The recent revolution in age-related macular degeneration (AMD) genetics has demonstrated that genetic alterations affecting the alternative pathway of the complement cascade have a major influence on AMD risk. One of the two most important genetic loci is on chromosome 1 and contains genes encoding complement factor H (CFH). CFH is a blood-borne glycoprotein that is also produced locally by the RPE. This 155-kDa serum glycoprotein is composed of 20 complement control protein (CCP) domains, such that different regions of CFH recognize different ligands (Langford-Smith et al. 2014).
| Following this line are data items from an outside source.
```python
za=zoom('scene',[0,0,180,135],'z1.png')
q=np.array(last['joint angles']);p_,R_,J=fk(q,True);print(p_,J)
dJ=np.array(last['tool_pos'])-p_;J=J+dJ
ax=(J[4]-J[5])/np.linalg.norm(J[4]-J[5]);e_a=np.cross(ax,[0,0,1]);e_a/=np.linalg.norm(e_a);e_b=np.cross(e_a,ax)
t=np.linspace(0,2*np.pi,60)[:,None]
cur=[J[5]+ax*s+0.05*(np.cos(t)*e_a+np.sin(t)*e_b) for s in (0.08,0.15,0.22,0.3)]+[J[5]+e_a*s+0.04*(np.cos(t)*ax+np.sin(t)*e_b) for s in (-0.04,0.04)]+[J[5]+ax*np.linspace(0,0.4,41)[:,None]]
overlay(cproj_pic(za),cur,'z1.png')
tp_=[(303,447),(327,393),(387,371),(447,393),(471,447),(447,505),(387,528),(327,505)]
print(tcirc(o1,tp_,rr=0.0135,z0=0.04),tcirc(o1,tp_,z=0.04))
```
CFH acts as a complement regulator and conveyor of host protection in two primary ways. CFH inhibits the formation of the alternative pathway C3 convertase by competing with factor B binding to C3b [or C3(H₂O)] via its CCP1–4 region; CFH also promotes the decay of existing C3 convertase by displacing factor Bb. In macular tissue, especially Bruch’s membrane, relatively high levels of a truncated splice variant of CFH called factor H-like protein 1 (FHL-1) are present. There is an age-related loss of heparan sulfate from Bruch’s membrane resulting in less available binding sites for FHL-1 (or CFH) to anchor to Bruch’s membrane. This is compounded by the Y402H polymorphism in which CFH binds HS poorly. This ultimately results in complement activation and inflammation and thereby predisposes to AMD. Evidently supplementation with recombinant CFH has been proposed as a therapeutic strategy for AMD (Clark and Bishop 2014). The Y402H polymorphism in the complement regulatory protein factor H (CFH) can confer a >5-fold increased risk of developing AMD (Kelly et al. 2010). The importance of CFH single nucleotide polymorphisms (SNP) in predicting the ARMD progression and anti-VEGF therapeutic response has been shown in a number of pharmacogenomics clinical studies shown in Table 4.2.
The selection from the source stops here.